History of Usability & HCI

  • Some of the most important work done in the field of HCI is the result of university efforts, not industry
  • Direct Manipulation (phrase coined by Ben Schneiderman in 1982) goes back as far as 1963 in Ivan Sutherland's PhD Thesis at MIT
    This was an important development toward the current interfaces known as WYSIWYG, selection of objects and text, point-and-click selection techniques, iconic representations, and dynamic menus
  • The Mouse was born in 1965 at Stanford Research Laboratory (SRI)
    Later made practical by Xerox PARC in 1970s
  • Windows: The concept of multiple windows was first developed in 1968; commercial integration responsible for popularity were Xerox Star (1981), Apple Lisa (1982) and Apple Macintosh (1984)
  • Drawing programs began in 1963 and in 1965 the use of a mouse to create graphics was introduced; first drawing program was Markup (1975); first painting program was Superpaint (1974-75)
  • Text editing began with the first word processor in 1962; the first WYSIWYG editors were Star, LisaWrite and MacWrite
  • VisiCalc was the first spreadsheet (1977-78) developed by students at MIT for the Apple II
  • The idea of hypertext is credited to Vannevar Bush's idea of MEMEX (1945); the phrase was coined by Ted Nelson (1965); it has evolved into the WWW concept which was developed by Tim Berners-Lee (1990)

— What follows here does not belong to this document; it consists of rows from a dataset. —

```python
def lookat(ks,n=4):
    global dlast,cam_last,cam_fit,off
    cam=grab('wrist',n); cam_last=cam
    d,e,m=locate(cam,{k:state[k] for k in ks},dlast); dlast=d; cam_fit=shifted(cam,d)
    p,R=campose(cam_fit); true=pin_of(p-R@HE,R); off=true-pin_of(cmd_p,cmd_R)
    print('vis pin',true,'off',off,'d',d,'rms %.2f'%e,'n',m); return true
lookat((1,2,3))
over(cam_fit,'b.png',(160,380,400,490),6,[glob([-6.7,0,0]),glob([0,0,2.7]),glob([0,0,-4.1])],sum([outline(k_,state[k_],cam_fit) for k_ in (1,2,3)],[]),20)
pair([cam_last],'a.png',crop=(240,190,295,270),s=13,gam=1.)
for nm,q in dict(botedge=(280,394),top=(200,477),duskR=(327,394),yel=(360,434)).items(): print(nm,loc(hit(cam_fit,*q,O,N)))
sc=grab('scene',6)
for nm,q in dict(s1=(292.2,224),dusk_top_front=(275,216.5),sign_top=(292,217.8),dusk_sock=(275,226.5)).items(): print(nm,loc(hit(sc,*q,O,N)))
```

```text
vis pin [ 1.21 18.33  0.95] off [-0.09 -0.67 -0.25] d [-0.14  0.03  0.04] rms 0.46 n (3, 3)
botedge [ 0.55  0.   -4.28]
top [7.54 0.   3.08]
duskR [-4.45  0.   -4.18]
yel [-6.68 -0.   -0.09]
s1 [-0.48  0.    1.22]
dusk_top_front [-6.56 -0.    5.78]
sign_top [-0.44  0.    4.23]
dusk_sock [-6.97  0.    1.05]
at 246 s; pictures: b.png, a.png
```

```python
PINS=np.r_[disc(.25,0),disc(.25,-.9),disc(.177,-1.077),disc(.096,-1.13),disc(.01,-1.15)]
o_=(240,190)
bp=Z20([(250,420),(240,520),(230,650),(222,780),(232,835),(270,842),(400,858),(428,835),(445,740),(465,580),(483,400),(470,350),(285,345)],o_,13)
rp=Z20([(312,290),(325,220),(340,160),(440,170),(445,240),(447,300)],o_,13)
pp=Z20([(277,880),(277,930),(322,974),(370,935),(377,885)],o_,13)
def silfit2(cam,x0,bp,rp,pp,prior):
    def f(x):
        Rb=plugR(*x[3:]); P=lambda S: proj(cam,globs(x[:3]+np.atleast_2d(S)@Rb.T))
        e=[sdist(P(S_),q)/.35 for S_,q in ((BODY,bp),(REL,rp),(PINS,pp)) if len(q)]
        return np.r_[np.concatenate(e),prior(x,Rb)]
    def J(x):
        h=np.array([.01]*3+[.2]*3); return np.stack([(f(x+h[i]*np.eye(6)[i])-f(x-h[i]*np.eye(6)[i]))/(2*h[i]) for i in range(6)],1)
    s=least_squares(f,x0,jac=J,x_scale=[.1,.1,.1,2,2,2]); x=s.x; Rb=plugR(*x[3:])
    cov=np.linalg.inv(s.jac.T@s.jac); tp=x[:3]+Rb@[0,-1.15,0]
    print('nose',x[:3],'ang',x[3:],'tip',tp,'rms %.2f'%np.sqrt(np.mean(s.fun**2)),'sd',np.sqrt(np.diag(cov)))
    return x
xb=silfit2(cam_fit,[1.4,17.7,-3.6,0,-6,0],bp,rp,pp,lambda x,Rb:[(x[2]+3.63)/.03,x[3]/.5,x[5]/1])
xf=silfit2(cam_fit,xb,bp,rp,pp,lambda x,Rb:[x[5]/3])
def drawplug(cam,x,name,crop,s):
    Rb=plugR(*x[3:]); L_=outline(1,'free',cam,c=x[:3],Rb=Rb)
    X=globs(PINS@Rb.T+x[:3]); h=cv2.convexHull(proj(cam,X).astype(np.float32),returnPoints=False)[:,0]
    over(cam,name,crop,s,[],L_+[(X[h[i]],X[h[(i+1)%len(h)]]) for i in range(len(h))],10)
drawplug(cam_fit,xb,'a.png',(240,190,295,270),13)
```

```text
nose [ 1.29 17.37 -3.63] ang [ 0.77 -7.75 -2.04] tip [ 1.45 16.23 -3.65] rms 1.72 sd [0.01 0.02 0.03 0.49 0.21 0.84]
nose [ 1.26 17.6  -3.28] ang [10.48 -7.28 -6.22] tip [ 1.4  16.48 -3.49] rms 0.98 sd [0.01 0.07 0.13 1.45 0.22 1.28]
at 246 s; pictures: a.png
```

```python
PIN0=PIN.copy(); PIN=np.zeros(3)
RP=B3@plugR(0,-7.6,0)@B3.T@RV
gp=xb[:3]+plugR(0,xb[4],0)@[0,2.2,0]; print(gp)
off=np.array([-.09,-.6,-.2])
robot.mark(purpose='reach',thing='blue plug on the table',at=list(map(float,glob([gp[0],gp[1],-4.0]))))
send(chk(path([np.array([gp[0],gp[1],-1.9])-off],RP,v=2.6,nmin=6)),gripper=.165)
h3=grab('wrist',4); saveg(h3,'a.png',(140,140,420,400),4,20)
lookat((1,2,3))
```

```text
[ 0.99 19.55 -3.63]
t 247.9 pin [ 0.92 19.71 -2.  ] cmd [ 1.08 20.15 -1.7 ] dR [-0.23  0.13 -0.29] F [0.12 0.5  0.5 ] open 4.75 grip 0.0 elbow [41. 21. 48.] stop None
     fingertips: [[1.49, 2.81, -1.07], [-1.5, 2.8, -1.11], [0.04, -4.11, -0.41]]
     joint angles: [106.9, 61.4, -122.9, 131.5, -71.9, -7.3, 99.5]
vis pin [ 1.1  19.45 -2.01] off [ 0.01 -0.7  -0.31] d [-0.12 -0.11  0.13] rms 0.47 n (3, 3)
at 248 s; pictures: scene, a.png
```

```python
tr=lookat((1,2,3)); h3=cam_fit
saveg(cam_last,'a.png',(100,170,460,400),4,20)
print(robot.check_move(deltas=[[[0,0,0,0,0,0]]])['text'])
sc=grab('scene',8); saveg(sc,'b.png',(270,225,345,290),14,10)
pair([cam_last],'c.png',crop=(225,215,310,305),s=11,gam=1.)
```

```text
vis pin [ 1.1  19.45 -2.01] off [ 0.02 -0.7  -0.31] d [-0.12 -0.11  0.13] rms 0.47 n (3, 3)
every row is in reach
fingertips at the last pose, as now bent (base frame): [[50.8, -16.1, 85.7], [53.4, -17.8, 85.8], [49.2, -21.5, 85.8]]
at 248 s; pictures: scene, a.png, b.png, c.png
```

  • Computer Aided Design (CAD) began in 1963 with General Motor's DAC-1
  • Video Games: 1st video game to use graphics and joystick was SpaceWar (1962, MIT); First commercially popular video game was Pong (1976)

Brad A. Myers. "A Brief History of Human Computer Interaction Technology." ACM interactions. Vol. 5, no. 2, March, 1998. pp. 44-54.